Kostadinova (2012) studied this outcome and it is known as the Stockholm syndrome. In this case, they would not try to escape. Victims become emotionally numb which is known as the “flat affect. ” As a country we can help prevent or end human trafficking by knowing the facts, raising awareness, reporting any type of abuse witnessed, and learning the laws. The Justice for Victims of Trafficking Act is a law that was signed by President Barack Obama and passed on March 29, 2015. “Survivors of sex trafficking in the United States will finally receive the vital services and protection they deserve,” (Vafa, 2015).

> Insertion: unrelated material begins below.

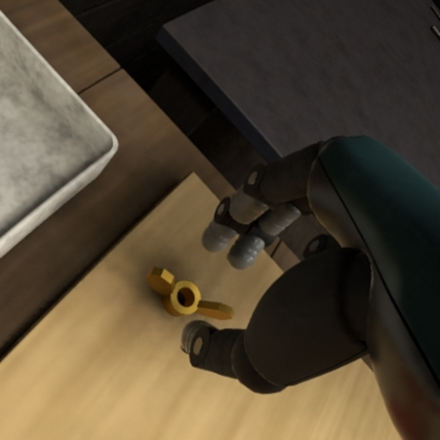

Another law that was passed in 2012 and signed by Governor Rick Scott is The Safe Harbor Act which gives rescued victims help from child welfare professionals. There are petitions that the public can sign & donations that can be given to help fight for human trafficking victims. The convictions of criminal sex traffickers are increasing but because of the fear that victims have developed over the time of their captivity, they fear being hurt again by the traffickers. Just like many illegal acts, most women are unwilling to testify against criminals. In some cases the trafficker cannot be located or identified” (“Frequently Asked Questions,” 2011).
Also, unlike the United States, some countries have no antitrafficking legislations or laws in place (“United Nations,” n. d. ). Resources are limited in countries that have high poverty rates. Every human trafficking case is different and each survivor has different needs. These might include immediate crises response, emergency or on-going health care, mental health therapy and counseling, clothing, shelter, interpretation, legal advocacy, job retraining and more.

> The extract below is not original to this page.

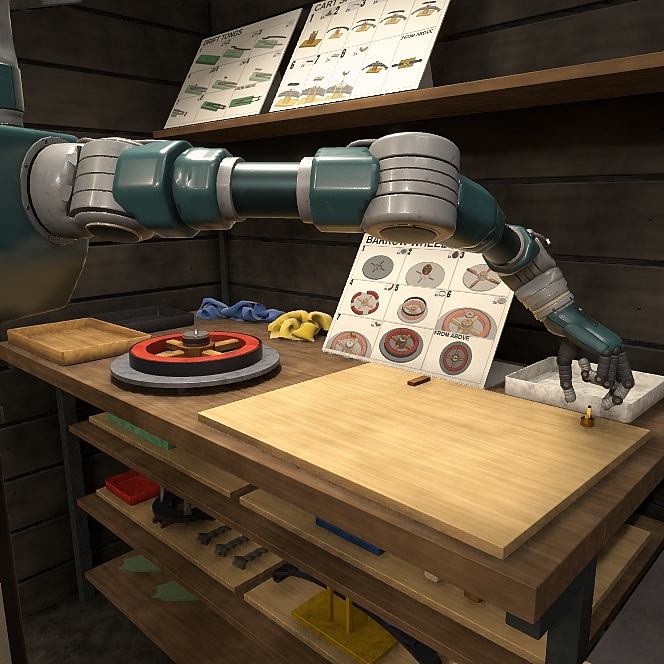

Social service providers who work with human trafficking victims perform needs assessments to ascertain what services are required for each client (“Frequently Asked Questions,” 2011). To conclude, “Human trafficking robs people of their dignity and deprives them of their most basic human rights,” stated Attorney General Pam Bond (2011). It is something widely impacted across the nation yet so little know about what is going on around them. This is mainly because the victim’s voices are not heard loud enough or never heard at all.
Some of the traumatizing physiological abuse these women suffer from may never even allow words to roll off their tongues again or to say hello to someone they once loved. The fight against human trafficking can never be ceased until the numbers start declining. This industry ran by sex traffickers is robbing our world of the potential future doctors, lawyers, teachers, mothers, sisters, and friends by destroying the vital necessities for any human to successfully development. “All trafficking victims share one essential experience: the loss of freedom” (“Human Trafficking,” 2015).